Mechanistic theories of MNS functioning fall broadly into two camps: motor and cognitive theories. Classical motor theories posit that abstract action representations arise from simulating actions within the motor system, while newer cognitive theories propose that abstract action representations arise from the integration of multiple domains of information: perceptual, motor, semantic, and conceptual. Aside from these competing theories, there are more fundamental controversies surrounding the human MNS – even the very existence of mirror neurons in this network is debated. As such, the term "MNS" is sometimes eschewed for more functionally defined names such as "action observation network", "action identification network", and "action representation network".

Premotor cortex

Mirror neurons were first discovered in macaque premotor cortex. The premotor cortex is associated with a diverse array of functions, encompassing low-level motor control, motor planning, sensory guidance of movement, along with higher level cognitive functions such as language processing and action comprehension. The premotor cortex has been found to contain subregions with unique cytoarchitectural properties, the significance of which is not yet fully understood. In humans, sensorimotor mirroring responses are also found throughout premotor cortex and adjacent sections of inferior frontal gyrus and supplementary motor area.

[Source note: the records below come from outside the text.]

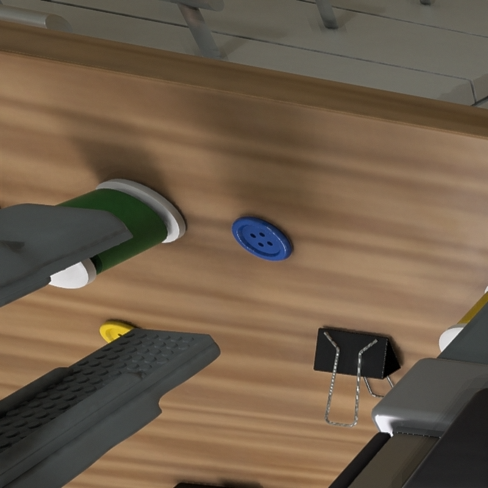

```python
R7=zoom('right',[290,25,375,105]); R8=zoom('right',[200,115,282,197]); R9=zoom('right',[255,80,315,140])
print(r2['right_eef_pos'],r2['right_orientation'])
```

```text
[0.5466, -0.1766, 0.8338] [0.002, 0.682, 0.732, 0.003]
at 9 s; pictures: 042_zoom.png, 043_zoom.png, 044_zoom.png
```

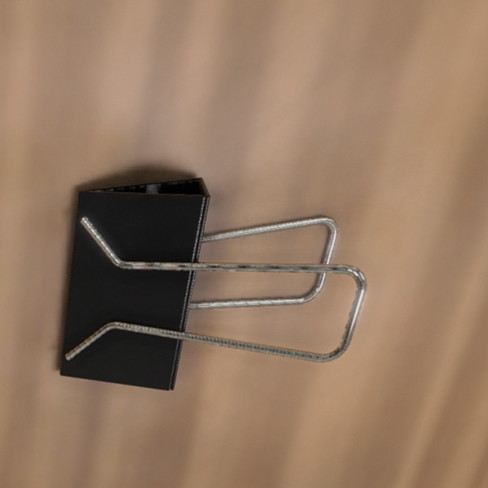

Visuospatial information is more prevalent in ventral premotor cortex than dorsal premotor cortex. In humans, sensorimotor mirroring responses extend beyond ventral premotor cortex into adjacent regions of inferior frontal gyrus, including Broca's area, an area that is critical to language processing and speech production. Action representations in inferior frontal gyrus can be evoked by language, such as action verbs, in addition to the observed and performed actions typically used as stimuli in biological motion studies. The overlap between language and action understanding processes in inferior frontal gyrus has spurred some researchers to suggest overlapping neurocomputational mechanisms between the two. Dorsal premotor cortex is strongly associated with motor preparation and guidance, such as representing multiple motor choices and deciding the final selection of action.

Intraparietal sulcus

Classical studies of action observation have found mirror neurons in macaque intraparietal sulcus. In humans, sensorimotor mirroring responses are centered around the anterior intraperietal sulcus, with responses also seen in adjacent regions such as inferior parietal lobule and superior parietal lobule. Intraparietal sulcus has been shown to more sensitive to the motor features of biological motion, relative to semantic features. Intraparietal sulcus has been shown to encode magnitude in a domain-general manner, whether it be the magnitude of a motor movement, or the magnitude of a person's social status. Intraparietal sulcus is considered a part of the dorsal visual stream, but is also thought to receive inputs from non-dorsal stream regions such as lateral occipitotemporal cortex and posterior superior temporal sulcus.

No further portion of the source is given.